La llama de la indignación
A raíz de la matanza de los 43 estudiantes de Ayotzinapa por criminales
públicos y privados, México ha pasado de la indiferencia a la indignación
sobre la violencia organizada. El reto ahora es convertir la solidaridad
ciudadana en una fuerza transformadora de instituciones.
Andreas Schedler
Hasta finales de septiembre, México estaba bailando alegremente sobre
una catacumba de unos 95 mil muertos y 25 mil desaparecidos a manos
del crimen organizado. Ahora, con el secuestro y asesinato de los 43
estudiantes de Ayotzinapa, se interrumpió la música, se paró el baile.
Hemos visto algo enteramente nuevo: una ola de solidaridad que sacude
el país, con discusiones públicas y conversaciones privadas sin
precedentes, con marchas y huelgas estudiantiles en todo el país.

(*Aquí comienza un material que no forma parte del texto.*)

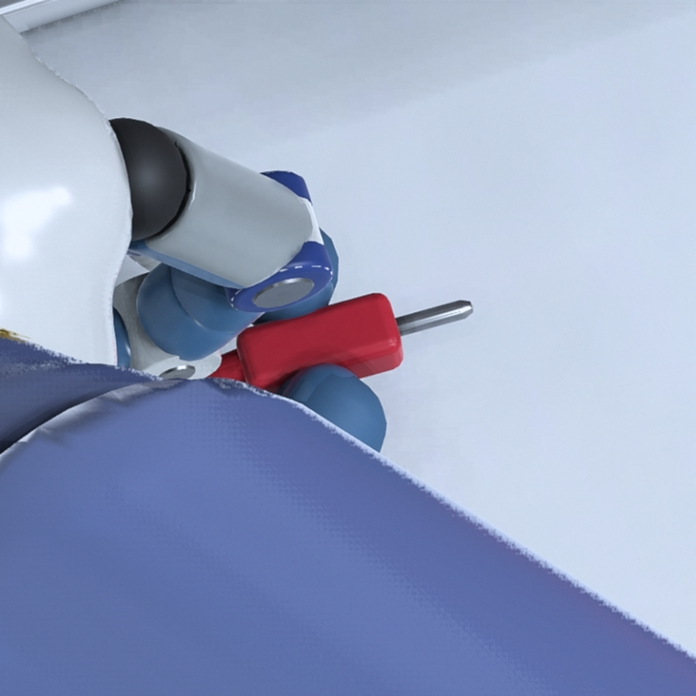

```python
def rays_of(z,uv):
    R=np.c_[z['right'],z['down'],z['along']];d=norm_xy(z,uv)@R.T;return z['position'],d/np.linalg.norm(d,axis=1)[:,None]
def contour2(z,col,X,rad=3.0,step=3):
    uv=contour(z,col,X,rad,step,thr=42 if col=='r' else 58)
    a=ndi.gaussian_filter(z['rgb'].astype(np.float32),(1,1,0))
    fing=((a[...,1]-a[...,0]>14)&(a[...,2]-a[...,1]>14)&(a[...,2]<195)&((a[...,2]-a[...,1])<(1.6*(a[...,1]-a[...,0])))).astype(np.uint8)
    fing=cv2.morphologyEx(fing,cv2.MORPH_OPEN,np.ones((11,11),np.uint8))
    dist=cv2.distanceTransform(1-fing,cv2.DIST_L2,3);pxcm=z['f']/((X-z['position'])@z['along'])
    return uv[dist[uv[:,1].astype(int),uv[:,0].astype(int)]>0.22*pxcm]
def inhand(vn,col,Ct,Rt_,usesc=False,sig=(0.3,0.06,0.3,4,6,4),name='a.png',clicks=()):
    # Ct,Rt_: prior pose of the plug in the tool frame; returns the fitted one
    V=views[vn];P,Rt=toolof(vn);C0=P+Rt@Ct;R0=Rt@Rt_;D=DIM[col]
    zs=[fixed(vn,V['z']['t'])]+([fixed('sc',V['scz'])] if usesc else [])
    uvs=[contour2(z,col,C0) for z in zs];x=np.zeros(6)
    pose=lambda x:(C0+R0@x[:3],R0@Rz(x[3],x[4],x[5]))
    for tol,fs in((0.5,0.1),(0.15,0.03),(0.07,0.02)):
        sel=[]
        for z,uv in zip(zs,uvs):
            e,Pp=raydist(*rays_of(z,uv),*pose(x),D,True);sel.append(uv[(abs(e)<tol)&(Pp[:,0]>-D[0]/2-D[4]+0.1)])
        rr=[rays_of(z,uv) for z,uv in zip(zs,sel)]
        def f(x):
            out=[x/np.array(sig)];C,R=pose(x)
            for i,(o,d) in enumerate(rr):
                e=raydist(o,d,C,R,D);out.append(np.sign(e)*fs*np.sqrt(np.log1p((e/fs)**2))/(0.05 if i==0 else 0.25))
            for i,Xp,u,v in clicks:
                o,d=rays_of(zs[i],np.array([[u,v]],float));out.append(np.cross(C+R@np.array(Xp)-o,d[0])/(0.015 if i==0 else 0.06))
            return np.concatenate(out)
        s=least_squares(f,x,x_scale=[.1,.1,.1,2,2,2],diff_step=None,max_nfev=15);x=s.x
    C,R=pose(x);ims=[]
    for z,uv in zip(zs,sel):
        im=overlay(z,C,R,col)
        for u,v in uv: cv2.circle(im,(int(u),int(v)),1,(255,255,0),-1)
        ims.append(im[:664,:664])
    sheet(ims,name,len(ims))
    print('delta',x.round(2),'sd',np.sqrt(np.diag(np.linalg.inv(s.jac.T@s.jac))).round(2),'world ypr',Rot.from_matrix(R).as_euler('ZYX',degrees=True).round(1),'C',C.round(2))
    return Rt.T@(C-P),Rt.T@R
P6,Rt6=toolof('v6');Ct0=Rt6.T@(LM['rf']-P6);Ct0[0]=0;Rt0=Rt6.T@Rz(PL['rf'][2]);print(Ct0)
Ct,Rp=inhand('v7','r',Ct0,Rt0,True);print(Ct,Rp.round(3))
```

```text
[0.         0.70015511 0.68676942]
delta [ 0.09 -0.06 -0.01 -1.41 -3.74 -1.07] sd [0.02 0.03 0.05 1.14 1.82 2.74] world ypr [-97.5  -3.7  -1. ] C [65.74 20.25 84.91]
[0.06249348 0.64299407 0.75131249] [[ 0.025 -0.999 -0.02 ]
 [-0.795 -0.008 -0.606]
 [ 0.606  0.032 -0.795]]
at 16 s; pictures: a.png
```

El país llevaba bailando un buen rato. Desde la inauguración oficial de la
democracia en el año 2000, México se encuentra inmerso en una guerra
civil sin querer reconocerlo. Las guerras civiles, como las define la ciencia
política contemporánea, son enfrentamientos entre grupos armados
dentro de un Estado que causan más de mil muertes al año. México lleva
superando este umbral desde el primer año de la democracia.

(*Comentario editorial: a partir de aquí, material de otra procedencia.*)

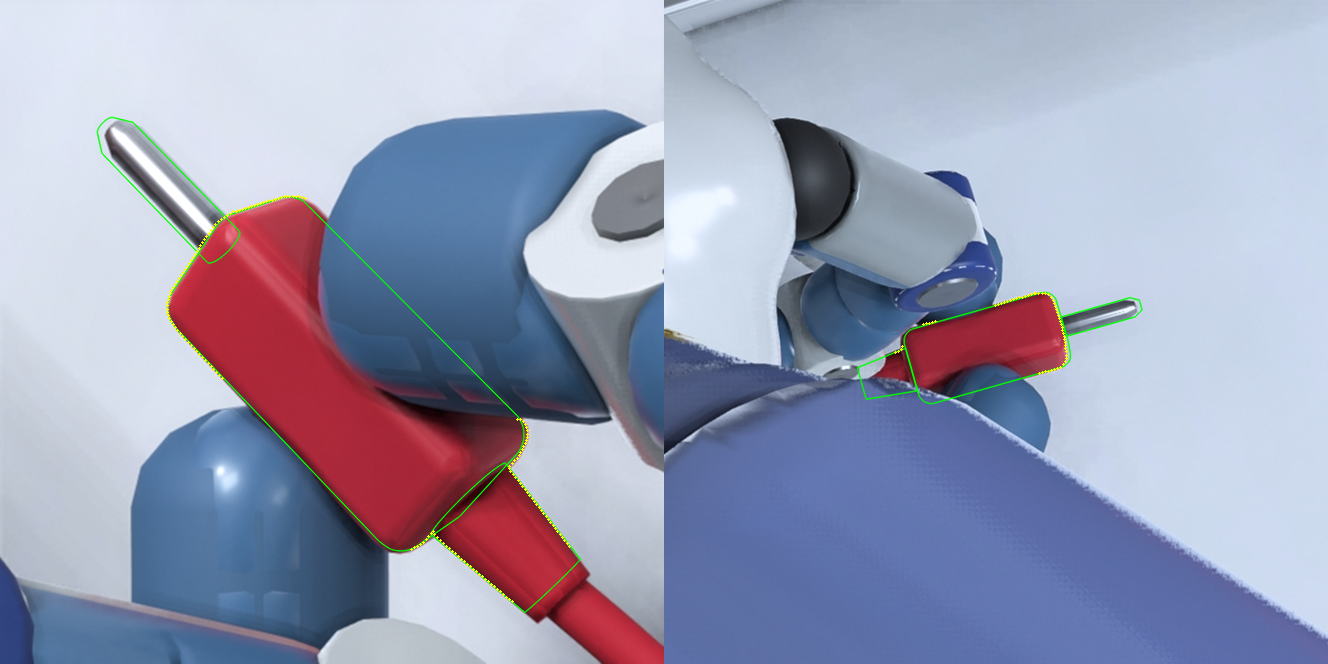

Emocionalmente, la política, los medios y los ciudadanos mexicanos han
logrado mantener la violencia a distancia al pensarla como
“narcoviolencia” o “narcoguerra”, en la que carteles luchan contra
carteles, narcos contra narcos, malos contra malos. Concebir la violencia
de esta forma inhibe la solidaridad ciudadana de muchas maneras. Hace
invisible dos tipos de violencia: la violencia predatoria que los grupos
criminales cometen contra la población civil y la violencia ilegal que el
Estado comete contra cualquiera. Además, crea una división tajante
entre ciudadanos y víctimas. Como la “guerra de las drogas” es una
guerra entre criminales, se infiere que sus perpetradores son criminales,
pero sus víctimas también. Son víctimas culpables, víctimas voluntarias.
El lenguaje cotidiano lo expresa de muchas formas: se lo buscaron, se
metieron en malos pasos, anduvieron con los malandros, algo debían,
algo habrán hecho.
No hay tierra más fértil para la indiferencia que la idea de las víctimas
culpables. La indiferencia hacia las víctimas ha tenido una expresión
institucional muy clara: la impunidad. Los homicidios atribuidos al
crimen organizado se contabilizan, pero no se persiguen. El porcentaje
de “narcoejecuciones” que lleva a condenas judiciales firmes es cercano
a cero. En los hechos, el Estado mexicano ha consentido la privatización
de la pena de muerte.
La indiferencia estructural hacia las víctimas cotidianas de la
“narcoviolencia” también se ha visto en la opinión pública. A finales del
año pasado, la Encuesta Nacional de Violencia Organizada elaboró un
mapa amplio de actitudes ciudadanas hacia la narcoviolencia. Encontró
una ciudadanía que vivía la guerra como lejana y deseaba mantenerla
así. Ante una guerra anónima, cuyas víctimas no tenían cara ni historia,
únicamente el 10 por ciento de los ciudadanos se acordaba del nombre
de “alguna persona asesinada o desaparecida por el crimen organizado”.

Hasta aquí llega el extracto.